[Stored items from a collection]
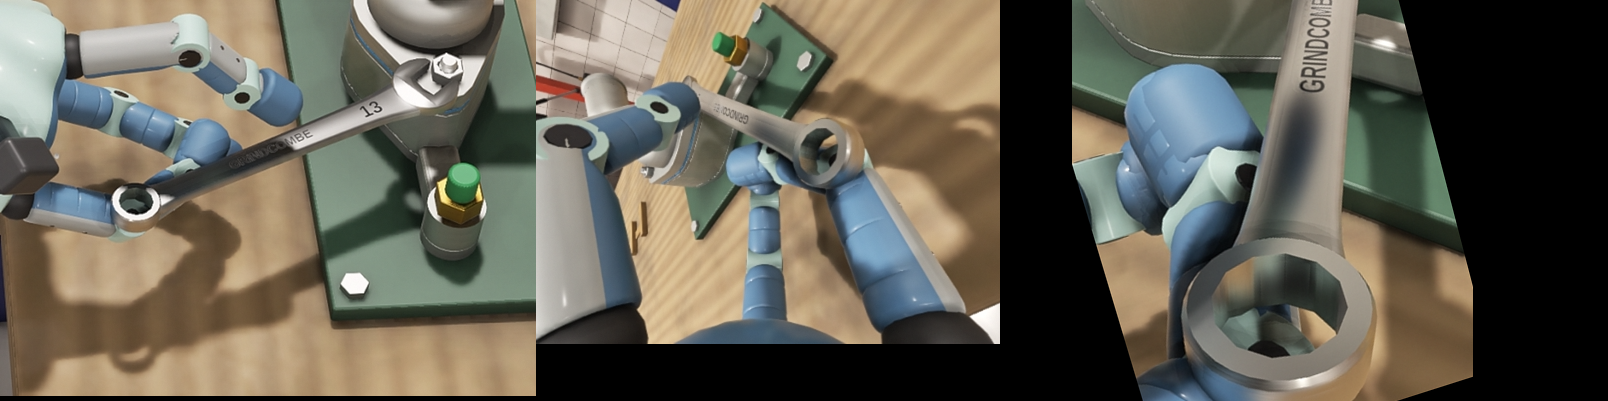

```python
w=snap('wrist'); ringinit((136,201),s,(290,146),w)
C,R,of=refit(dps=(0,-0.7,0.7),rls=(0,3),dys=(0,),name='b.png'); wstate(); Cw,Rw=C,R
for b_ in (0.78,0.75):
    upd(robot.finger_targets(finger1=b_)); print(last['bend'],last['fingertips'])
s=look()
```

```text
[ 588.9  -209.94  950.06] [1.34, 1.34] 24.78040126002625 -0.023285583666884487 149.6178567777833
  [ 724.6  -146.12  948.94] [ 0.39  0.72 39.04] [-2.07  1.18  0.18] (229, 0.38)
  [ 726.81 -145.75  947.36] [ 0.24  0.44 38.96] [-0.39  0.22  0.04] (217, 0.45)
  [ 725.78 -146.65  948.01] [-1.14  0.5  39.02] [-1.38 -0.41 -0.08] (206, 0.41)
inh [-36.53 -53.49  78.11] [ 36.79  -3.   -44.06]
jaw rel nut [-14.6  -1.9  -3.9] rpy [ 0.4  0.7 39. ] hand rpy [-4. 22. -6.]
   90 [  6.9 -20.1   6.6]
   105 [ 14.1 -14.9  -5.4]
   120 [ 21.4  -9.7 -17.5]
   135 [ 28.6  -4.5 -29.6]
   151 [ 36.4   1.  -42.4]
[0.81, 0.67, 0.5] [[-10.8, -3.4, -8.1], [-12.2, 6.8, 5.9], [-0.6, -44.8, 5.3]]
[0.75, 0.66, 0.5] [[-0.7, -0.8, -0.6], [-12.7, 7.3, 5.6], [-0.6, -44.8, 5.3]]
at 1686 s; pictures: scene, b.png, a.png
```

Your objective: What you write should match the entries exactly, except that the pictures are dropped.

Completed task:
```python
w=snap('wrist'); ringinit((136,201),s,(290,146),w)
C,R,of=refit(dps=(0,-0.7,0.7),rls=(0,3),dys=(0,),name='b.png'); wstate(); Cw,Rw=C,R
for b_ in (0.78,0.75):
    upd(robot.finger_targets(finger1=b_)); print(last['bend'],last['fingertips'])
s=look()
```

```text
[ 588.9  -209.94  950.06] [1.34, 1.34] 24.78040126002625 -0.023285583666884487 149.6178567777833
  [ 724.6  -146.12  948.94] [ 0.39  0.72 39.04] [-2.07  1.18  0.18] (229, 0.38)
  [ 726.81 -145.75  947.36] [ 0.24  0.44 38.96] [-0.39  0.22  0.04] (217, 0.45)
  [ 725.78 -146.65  948.01] [-1.14  0.5  39.02] [-1.38 -0.41 -0.08] (206, 0.41)
inh [-36.53 -53.49  78.11] [ 36.79  -3.   -44.06]
jaw rel nut [-14.6  -1.9  -3.9] rpy [ 0.4  0.7 39. ] hand rpy [-4. 22. -6.]
   90 [  6.9 -20.1   6.6]
   105 [ 14.1 -14.9  -5.4]
   120 [ 21.4  -9.7 -17.5]
   135 [ 28.6  -4.5 -29.6]
   151 [ 36.4   1.  -42.4]
[0.81, 0.67, 0.5] [[-10.8, -3.4, -8.1], [-12.2, 6.8, 5.9], [-0.6, -44.8, 5.3]]
[0.75, 0.66, 0.5] [[-0.7, -0.8, -0.6], [-12.7, 7.3, 5.6], [-0.6, -44.8, 5.3]]
at 1686 s; pictures: scene, b.png, a.png
```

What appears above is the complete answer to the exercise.